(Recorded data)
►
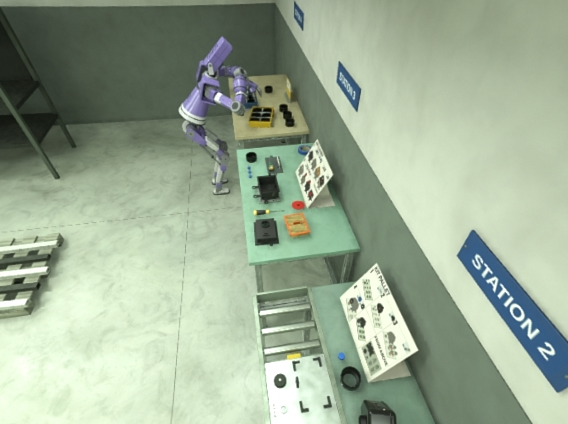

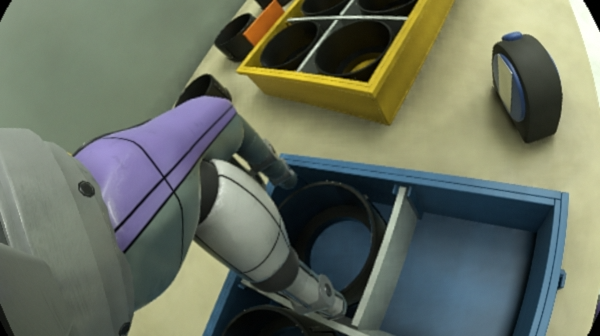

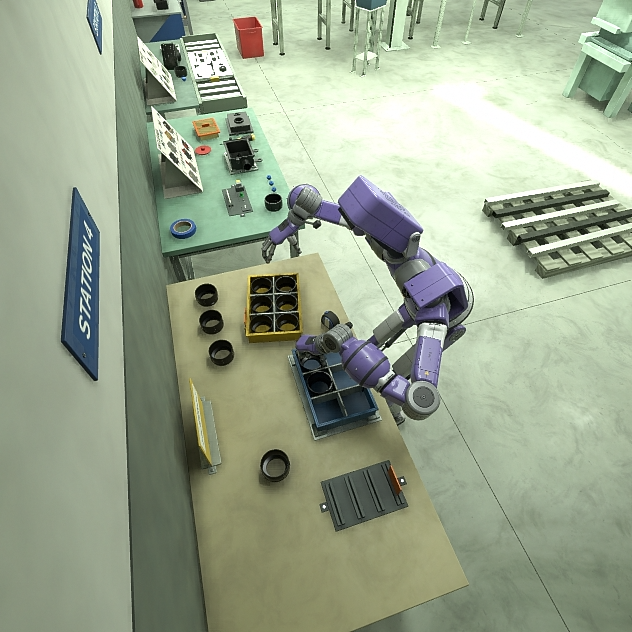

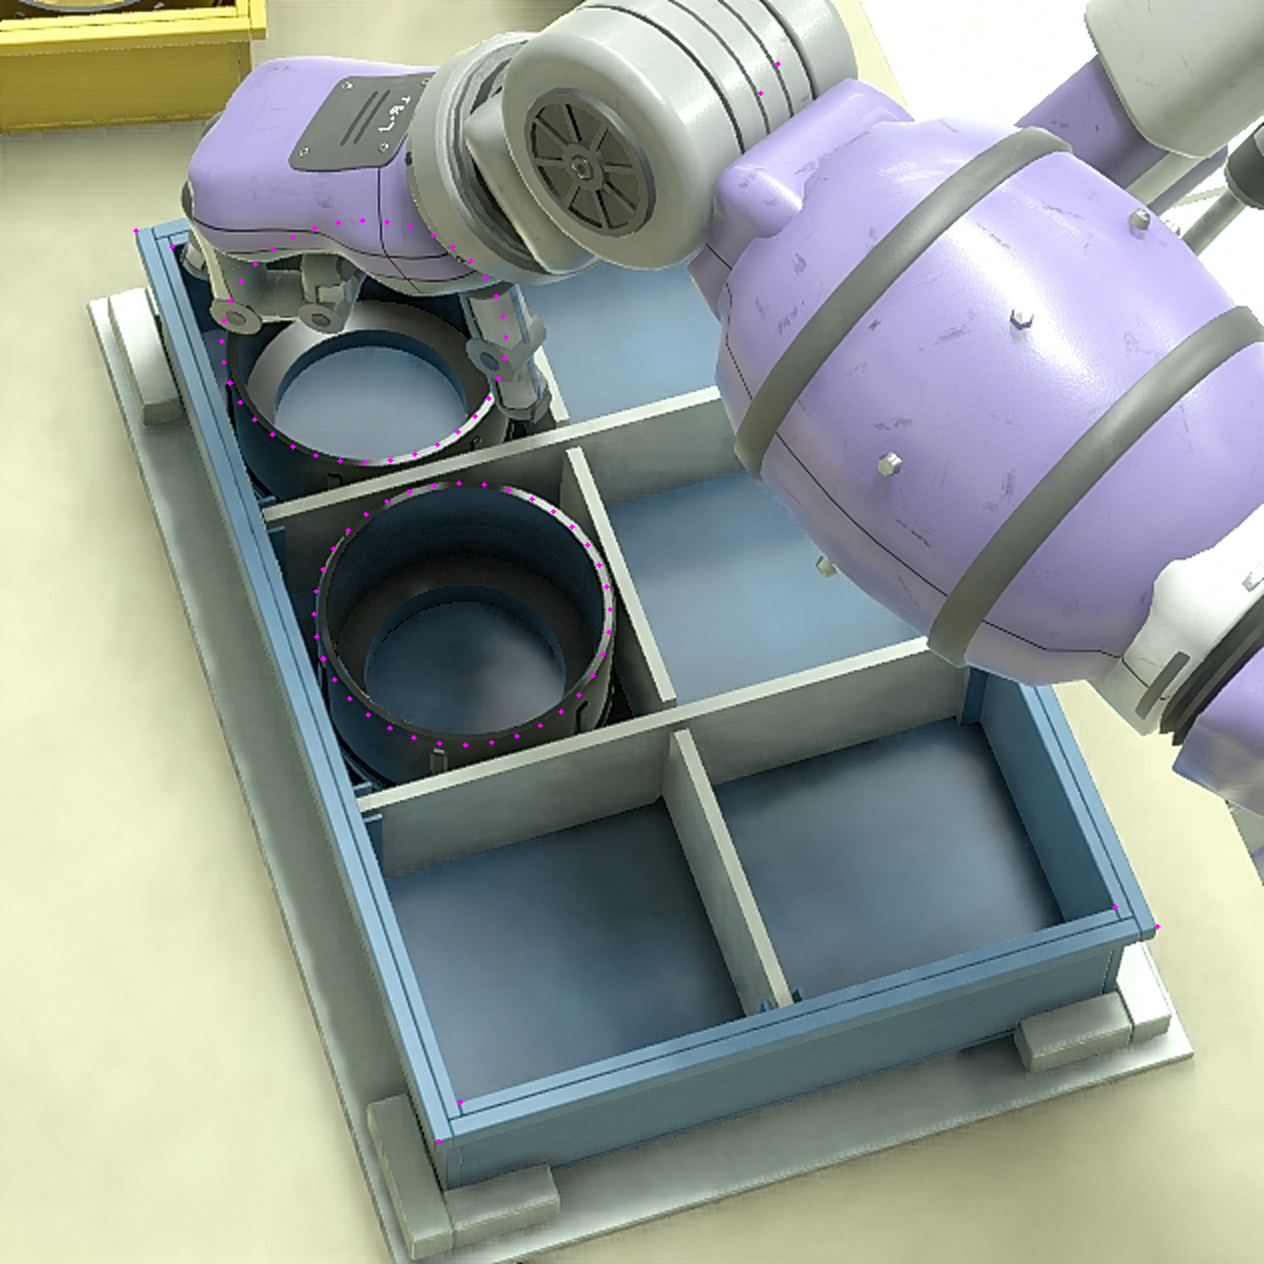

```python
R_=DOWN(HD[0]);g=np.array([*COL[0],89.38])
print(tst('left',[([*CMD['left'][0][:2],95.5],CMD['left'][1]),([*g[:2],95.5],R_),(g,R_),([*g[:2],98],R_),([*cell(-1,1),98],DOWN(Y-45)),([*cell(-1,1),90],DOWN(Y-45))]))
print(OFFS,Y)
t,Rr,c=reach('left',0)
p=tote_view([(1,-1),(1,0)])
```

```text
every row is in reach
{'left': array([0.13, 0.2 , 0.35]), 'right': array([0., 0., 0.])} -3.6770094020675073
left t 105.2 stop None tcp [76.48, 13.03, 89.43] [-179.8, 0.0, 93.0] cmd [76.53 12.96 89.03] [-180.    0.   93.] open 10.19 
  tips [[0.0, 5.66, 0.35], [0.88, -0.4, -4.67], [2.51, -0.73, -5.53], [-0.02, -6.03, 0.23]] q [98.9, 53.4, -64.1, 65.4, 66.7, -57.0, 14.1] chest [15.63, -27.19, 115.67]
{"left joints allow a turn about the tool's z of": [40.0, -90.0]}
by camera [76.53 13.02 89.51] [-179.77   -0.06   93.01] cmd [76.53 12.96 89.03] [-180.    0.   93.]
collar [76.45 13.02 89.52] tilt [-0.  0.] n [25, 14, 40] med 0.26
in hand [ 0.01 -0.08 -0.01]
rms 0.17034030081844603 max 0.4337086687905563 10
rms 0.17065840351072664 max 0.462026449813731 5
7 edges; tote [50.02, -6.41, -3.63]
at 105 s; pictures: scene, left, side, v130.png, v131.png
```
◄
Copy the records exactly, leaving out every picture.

```python
R_=DOWN(HD[0]);g=np.array([*COL[0],89.38])
print(tst('left',[([*CMD['left'][0][:2],95.5],CMD['left'][1]),([*g[:2],95.5],R_),(g,R_),([*g[:2],98],R_),([*cell(-1,1),98],DOWN(Y-45)),([*cell(-1,1),90],DOWN(Y-45))]))
print(OFFS,Y)
t,Rr,c=reach('left',0)
p=tote_view([(1,-1),(1,0)])
```

```text
every row is in reach
{'left': array([0.13, 0.2 , 0.35]), 'right': array([0., 0., 0.])} -3.6770094020675073
left t 105.2 stop None tcp [76.48, 13.03, 89.43] [-179.8, 0.0, 93.0] cmd [76.53 12.96 89.03] [-180.    0.   93.] open 10.19 
  tips [[0.0, 5.66, 0.35], [0.88, -0.4, -4.67], [2.51, -0.73, -5.53], [-0.02, -6.03, 0.23]] q [98.9, 53.4, -64.1, 65.4, 66.7, -57.0, 14.1] chest [15.63, -27.19, 115.67]
{"left joints allow a turn about the tool's z of": [40.0, -90.0]}
by camera [76.53 13.02 89.51] [-179.77   -0.06   93.01] cmd [76.53 12.96 89.03] [-180.    0.   93.]
collar [76.45 13.02 89.52] tilt [-0.  0.] n [25, 14, 40] med 0.26
in hand [ 0.01 -0.08 -0.01]
rms 0.17034030081844603 max 0.4337086687905563 10
rms 0.17065840351072664 max 0.462026449813731 5
7 edges; tote [50.02, -6.41, -3.63]
at 105 s; pictures: scene, left, side, v130.png, v131.png
```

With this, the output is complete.